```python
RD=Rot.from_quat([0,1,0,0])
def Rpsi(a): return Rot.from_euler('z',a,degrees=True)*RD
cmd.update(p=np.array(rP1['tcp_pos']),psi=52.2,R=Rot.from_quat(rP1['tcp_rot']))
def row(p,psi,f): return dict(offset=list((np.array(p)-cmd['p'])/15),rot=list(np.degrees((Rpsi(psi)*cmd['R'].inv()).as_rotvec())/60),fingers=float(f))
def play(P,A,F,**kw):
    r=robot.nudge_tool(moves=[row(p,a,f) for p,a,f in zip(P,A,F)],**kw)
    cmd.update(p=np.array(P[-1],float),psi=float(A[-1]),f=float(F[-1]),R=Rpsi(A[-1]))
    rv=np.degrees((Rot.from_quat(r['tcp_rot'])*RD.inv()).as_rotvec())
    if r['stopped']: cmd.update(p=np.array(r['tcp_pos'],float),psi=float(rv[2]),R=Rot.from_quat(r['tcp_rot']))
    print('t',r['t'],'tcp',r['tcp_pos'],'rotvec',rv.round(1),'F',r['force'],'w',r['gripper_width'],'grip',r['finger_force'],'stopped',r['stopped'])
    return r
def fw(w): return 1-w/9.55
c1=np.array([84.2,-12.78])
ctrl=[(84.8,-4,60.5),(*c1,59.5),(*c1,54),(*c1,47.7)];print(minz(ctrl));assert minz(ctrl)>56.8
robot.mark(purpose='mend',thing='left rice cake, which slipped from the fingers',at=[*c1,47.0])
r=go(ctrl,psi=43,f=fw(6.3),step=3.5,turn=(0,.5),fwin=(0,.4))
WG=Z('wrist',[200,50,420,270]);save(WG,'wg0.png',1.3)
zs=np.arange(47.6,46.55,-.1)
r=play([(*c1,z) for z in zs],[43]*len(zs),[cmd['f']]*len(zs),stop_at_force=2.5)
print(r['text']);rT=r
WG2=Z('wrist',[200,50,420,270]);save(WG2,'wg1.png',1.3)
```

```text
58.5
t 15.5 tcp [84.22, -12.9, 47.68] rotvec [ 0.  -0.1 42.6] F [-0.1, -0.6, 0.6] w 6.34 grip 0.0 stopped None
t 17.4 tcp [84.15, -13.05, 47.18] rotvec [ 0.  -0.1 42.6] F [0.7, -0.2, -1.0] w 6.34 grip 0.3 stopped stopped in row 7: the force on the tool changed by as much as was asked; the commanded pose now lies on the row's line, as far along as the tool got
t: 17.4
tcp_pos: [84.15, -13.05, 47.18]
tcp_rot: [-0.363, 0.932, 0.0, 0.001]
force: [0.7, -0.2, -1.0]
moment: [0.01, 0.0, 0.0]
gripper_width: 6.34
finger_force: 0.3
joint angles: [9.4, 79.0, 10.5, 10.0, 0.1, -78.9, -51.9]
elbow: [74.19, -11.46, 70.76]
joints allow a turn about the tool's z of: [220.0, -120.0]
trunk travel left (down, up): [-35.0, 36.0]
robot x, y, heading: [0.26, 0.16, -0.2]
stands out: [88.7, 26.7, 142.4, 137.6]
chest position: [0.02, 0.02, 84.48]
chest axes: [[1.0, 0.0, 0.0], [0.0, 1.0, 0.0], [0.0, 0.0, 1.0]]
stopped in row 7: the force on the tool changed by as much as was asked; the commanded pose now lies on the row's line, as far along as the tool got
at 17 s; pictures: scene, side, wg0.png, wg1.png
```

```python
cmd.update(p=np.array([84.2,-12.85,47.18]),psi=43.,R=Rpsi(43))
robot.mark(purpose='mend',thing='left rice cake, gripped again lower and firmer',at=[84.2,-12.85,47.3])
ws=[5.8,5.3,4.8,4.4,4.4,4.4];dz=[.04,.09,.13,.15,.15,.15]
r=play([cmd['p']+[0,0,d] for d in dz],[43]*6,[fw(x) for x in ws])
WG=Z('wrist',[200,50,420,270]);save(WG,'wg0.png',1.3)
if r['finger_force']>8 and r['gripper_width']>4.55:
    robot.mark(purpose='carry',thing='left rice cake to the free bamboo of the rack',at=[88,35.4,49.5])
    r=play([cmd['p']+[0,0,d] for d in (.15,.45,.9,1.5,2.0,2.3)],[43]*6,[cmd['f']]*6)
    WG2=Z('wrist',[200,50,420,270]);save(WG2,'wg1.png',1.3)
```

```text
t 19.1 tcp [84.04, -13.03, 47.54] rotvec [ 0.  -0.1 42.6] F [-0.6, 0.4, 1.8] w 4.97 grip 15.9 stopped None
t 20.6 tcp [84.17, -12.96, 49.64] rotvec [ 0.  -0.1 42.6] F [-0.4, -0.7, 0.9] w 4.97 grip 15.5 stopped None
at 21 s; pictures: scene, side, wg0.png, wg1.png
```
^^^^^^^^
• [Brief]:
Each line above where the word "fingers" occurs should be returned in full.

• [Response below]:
def row(p,psi,f): return dict(offset=list((np.array(p)-cmd['p'])/15),rot=list(np.degrees((Rpsi(psi)*cmd['R'].inv()).as_rotvec())/60),fingers=float(f))
robot.mark(purpose='mend',thing='left rice cake, which slipped from the fingers',at=[*c1,47.0])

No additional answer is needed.